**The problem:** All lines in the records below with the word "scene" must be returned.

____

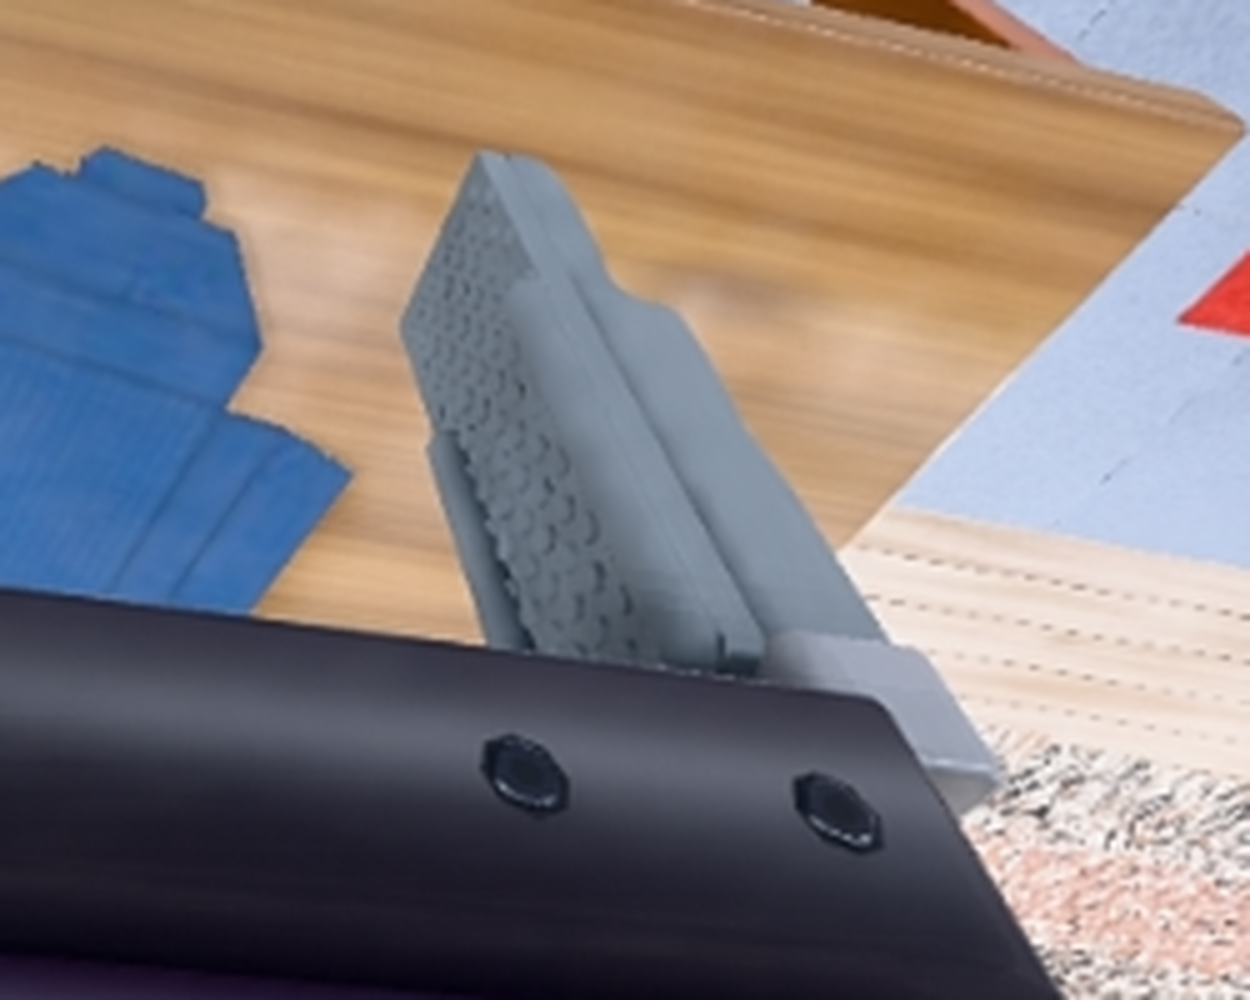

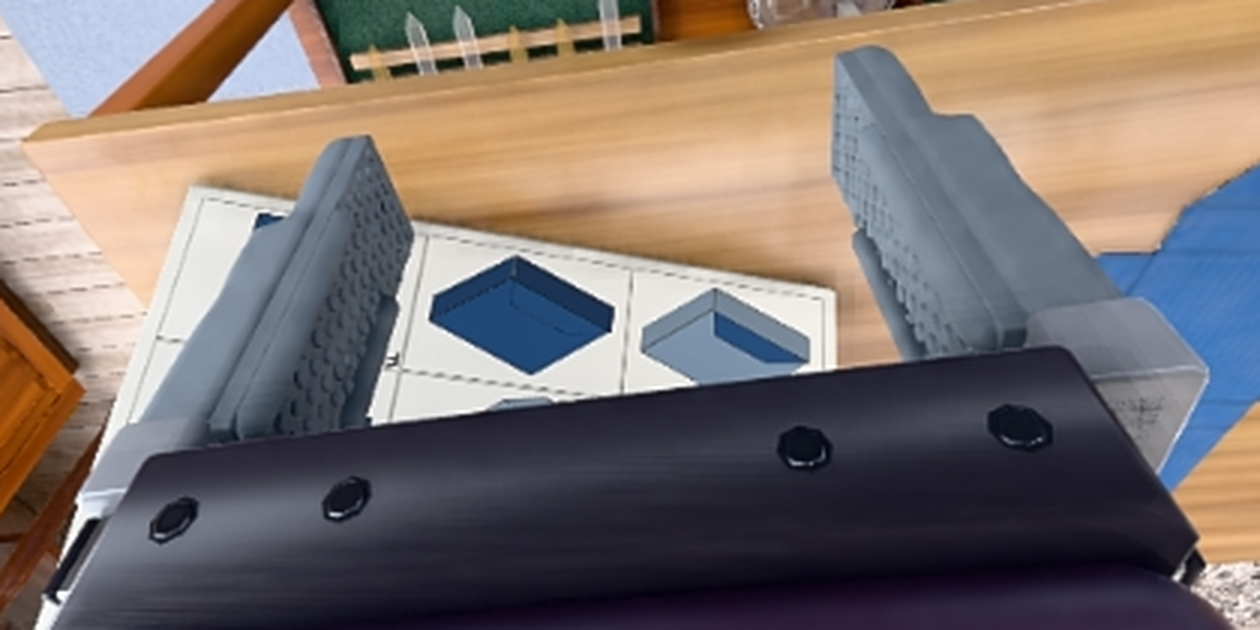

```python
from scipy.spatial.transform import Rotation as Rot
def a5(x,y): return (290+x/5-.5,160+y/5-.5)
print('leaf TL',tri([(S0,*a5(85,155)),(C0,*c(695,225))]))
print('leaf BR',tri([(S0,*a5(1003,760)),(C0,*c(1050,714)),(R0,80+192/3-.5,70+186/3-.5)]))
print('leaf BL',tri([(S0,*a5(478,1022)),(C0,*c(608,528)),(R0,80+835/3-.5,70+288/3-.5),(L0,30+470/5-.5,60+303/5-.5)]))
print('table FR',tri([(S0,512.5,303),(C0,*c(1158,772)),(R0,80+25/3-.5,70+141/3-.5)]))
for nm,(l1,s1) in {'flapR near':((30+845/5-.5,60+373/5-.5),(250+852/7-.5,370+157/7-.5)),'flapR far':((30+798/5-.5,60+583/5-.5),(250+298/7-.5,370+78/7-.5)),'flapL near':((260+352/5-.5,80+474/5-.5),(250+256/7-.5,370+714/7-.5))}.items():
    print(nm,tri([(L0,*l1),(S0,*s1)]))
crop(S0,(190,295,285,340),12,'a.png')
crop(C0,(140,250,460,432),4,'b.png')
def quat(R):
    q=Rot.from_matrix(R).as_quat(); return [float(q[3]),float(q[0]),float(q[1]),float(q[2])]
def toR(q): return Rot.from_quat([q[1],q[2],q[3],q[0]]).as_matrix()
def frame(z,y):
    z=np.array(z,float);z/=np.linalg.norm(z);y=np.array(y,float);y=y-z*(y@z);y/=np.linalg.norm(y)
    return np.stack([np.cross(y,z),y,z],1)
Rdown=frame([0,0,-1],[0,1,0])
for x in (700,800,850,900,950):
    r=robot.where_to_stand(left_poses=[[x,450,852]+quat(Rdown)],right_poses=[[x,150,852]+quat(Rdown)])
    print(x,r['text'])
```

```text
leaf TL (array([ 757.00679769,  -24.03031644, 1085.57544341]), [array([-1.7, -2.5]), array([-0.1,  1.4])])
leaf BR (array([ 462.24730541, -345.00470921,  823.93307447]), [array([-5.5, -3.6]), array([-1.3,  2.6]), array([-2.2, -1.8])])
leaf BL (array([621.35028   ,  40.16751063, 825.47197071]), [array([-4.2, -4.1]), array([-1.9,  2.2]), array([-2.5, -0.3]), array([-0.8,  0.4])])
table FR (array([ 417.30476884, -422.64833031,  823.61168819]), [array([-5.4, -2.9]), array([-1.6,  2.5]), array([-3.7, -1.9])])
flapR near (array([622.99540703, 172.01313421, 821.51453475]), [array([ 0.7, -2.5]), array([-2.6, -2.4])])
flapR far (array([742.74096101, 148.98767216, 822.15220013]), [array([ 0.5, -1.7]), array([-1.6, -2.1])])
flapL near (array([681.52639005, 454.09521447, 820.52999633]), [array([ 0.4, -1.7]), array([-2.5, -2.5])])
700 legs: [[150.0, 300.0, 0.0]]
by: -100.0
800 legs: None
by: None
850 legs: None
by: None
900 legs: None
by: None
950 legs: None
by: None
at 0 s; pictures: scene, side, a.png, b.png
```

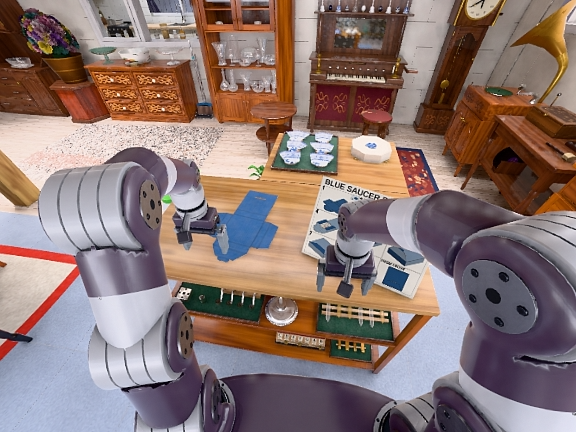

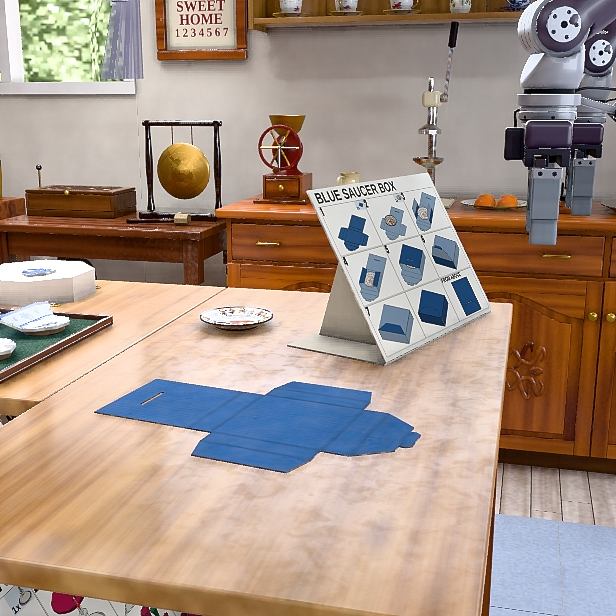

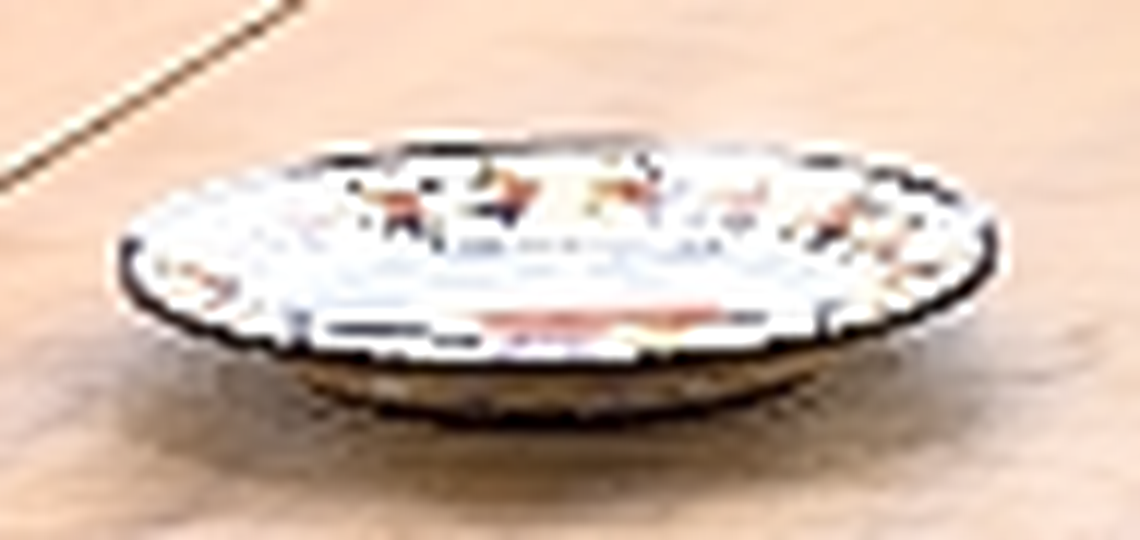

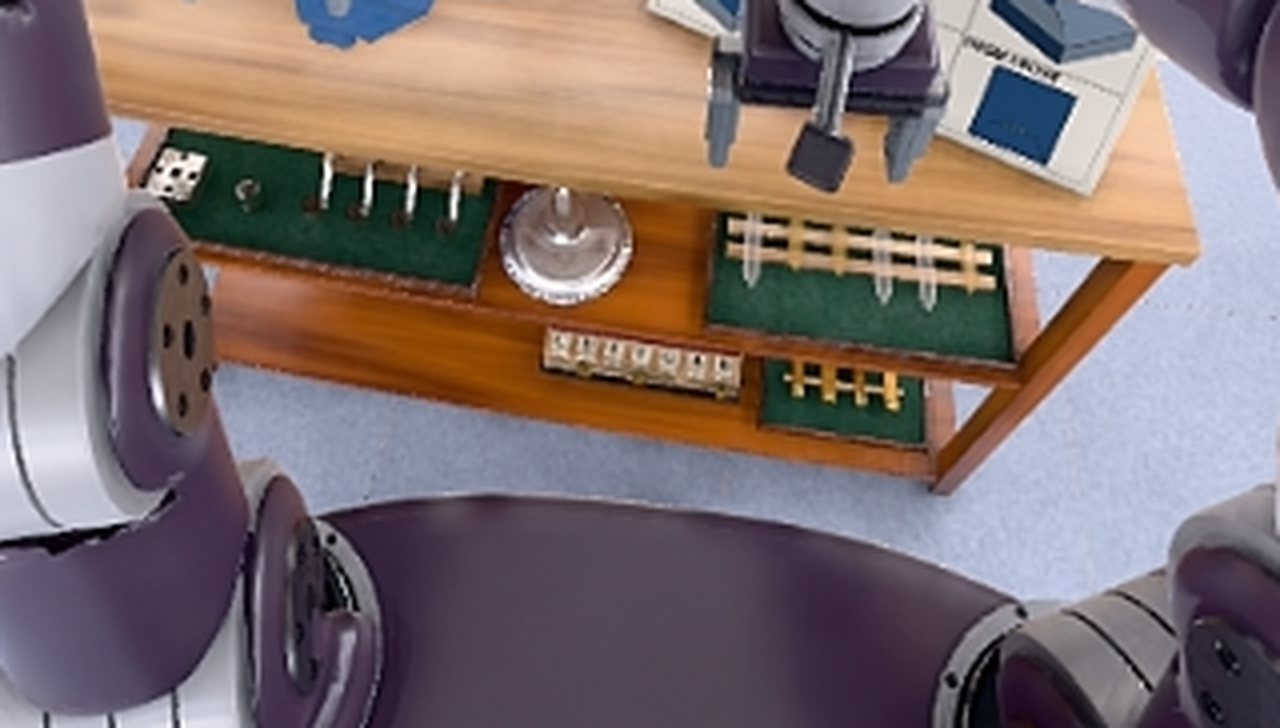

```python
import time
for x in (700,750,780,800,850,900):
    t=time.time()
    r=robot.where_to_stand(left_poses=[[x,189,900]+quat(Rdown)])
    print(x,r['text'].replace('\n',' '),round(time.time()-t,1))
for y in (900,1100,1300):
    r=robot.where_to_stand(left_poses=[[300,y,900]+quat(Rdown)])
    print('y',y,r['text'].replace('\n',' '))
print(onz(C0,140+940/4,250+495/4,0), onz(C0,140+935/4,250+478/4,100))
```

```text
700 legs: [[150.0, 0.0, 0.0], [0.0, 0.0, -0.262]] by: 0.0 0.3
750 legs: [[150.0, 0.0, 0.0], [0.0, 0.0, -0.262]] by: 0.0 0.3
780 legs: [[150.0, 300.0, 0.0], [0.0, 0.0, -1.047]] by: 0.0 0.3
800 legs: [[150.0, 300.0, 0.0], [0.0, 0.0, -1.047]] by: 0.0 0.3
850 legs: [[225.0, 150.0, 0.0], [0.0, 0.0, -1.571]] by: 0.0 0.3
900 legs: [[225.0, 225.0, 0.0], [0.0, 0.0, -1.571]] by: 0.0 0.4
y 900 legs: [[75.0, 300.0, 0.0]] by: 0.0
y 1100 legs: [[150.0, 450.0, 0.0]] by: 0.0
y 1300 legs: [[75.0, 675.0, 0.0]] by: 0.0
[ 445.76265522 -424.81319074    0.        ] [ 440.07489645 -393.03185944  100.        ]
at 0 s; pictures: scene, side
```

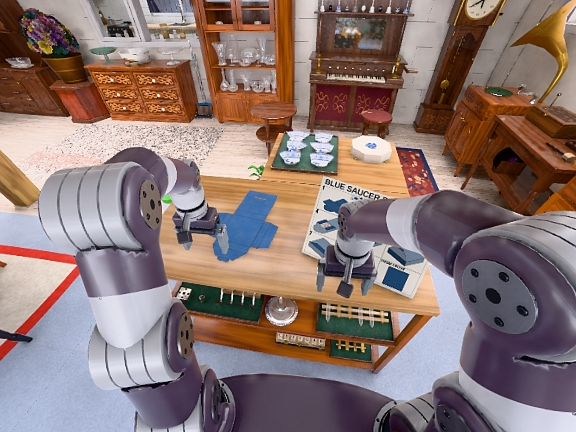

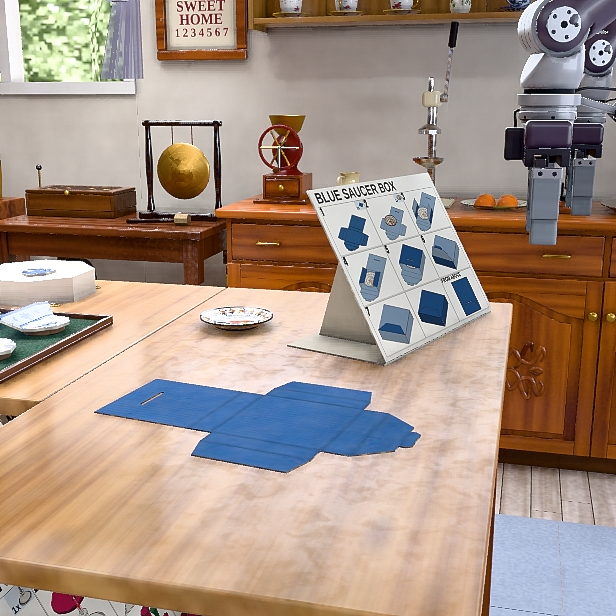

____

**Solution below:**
at 0 s; pictures: scene, side, a.png, b.png
at 0 s; pictures: scene, side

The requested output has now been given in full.